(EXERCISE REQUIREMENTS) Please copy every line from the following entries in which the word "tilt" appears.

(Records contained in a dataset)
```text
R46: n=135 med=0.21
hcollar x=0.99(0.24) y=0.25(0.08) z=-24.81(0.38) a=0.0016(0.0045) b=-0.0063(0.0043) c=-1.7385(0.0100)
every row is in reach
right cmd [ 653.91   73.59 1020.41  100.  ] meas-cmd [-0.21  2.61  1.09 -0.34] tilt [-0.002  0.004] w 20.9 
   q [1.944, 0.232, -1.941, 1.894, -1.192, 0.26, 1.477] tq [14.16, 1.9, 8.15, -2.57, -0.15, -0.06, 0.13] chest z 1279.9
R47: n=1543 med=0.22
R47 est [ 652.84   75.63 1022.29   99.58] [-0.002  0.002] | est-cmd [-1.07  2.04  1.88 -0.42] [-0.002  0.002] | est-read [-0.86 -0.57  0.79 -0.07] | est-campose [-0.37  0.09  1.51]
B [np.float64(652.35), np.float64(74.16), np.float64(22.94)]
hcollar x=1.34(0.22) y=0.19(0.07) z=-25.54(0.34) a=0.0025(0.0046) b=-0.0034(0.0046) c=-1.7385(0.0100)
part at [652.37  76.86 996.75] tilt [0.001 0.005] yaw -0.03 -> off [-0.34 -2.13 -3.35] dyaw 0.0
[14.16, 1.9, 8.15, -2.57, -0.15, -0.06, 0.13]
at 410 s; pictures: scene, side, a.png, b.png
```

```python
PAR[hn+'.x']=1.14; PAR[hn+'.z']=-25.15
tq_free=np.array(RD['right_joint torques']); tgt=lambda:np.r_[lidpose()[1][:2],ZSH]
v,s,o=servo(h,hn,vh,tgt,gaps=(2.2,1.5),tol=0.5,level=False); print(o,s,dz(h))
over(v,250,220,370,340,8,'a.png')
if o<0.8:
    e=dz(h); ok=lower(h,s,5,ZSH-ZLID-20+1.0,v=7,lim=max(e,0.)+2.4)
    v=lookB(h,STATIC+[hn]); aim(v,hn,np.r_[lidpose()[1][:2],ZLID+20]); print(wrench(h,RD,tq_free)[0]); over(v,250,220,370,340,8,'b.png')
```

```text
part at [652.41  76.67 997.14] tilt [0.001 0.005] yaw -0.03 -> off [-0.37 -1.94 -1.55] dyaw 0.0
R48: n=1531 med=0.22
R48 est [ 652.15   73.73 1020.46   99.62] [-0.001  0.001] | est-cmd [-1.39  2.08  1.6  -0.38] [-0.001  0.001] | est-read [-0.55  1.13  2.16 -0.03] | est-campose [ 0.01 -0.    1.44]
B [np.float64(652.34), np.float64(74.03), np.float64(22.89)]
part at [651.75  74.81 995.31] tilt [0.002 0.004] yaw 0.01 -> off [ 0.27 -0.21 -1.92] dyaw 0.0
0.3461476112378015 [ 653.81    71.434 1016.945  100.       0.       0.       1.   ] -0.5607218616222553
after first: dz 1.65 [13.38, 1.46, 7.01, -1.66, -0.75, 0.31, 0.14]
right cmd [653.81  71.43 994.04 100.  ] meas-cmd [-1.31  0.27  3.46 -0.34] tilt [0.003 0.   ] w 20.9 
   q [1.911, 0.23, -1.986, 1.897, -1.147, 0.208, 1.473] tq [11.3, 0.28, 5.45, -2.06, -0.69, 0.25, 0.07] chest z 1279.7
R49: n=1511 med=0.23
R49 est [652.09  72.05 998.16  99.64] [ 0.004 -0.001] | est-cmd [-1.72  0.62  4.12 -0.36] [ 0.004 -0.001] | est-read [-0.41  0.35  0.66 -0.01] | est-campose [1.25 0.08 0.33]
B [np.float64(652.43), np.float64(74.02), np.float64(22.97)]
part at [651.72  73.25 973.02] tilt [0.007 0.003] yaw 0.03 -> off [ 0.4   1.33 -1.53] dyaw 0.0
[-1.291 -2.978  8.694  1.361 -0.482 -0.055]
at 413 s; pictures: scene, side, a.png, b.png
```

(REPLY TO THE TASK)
right cmd [ 653.91   73.59 1020.41  100.  ] meas-cmd [-0.21  2.61  1.09 -0.34] tilt [-0.002  0.004] w 20.9 
part at [652.37  76.86 996.75] tilt [0.001 0.005] yaw -0.03 -> off [-0.34 -2.13 -3.35] dyaw 0.0
part at [652.41  76.67 997.14] tilt [0.001 0.005] yaw -0.03 -> off [-0.37 -1.94 -1.55] dyaw 0.0
part at [651.75  74.81 995.31] tilt [0.002 0.004] yaw 0.01 -> off [ 0.27 -0.21 -1.92] dyaw 0.0
right cmd [653.81  71.43 994.04 100.  ] meas-cmd [-1.31  0.27  3.46 -0.34] tilt [0.003 0.   ] w 20.9 
part at [651.72  73.25 973.02] tilt [0.007 0.003] yaw 0.03 -> off [ 0.4   1.33 -1.53] dyaw 0.0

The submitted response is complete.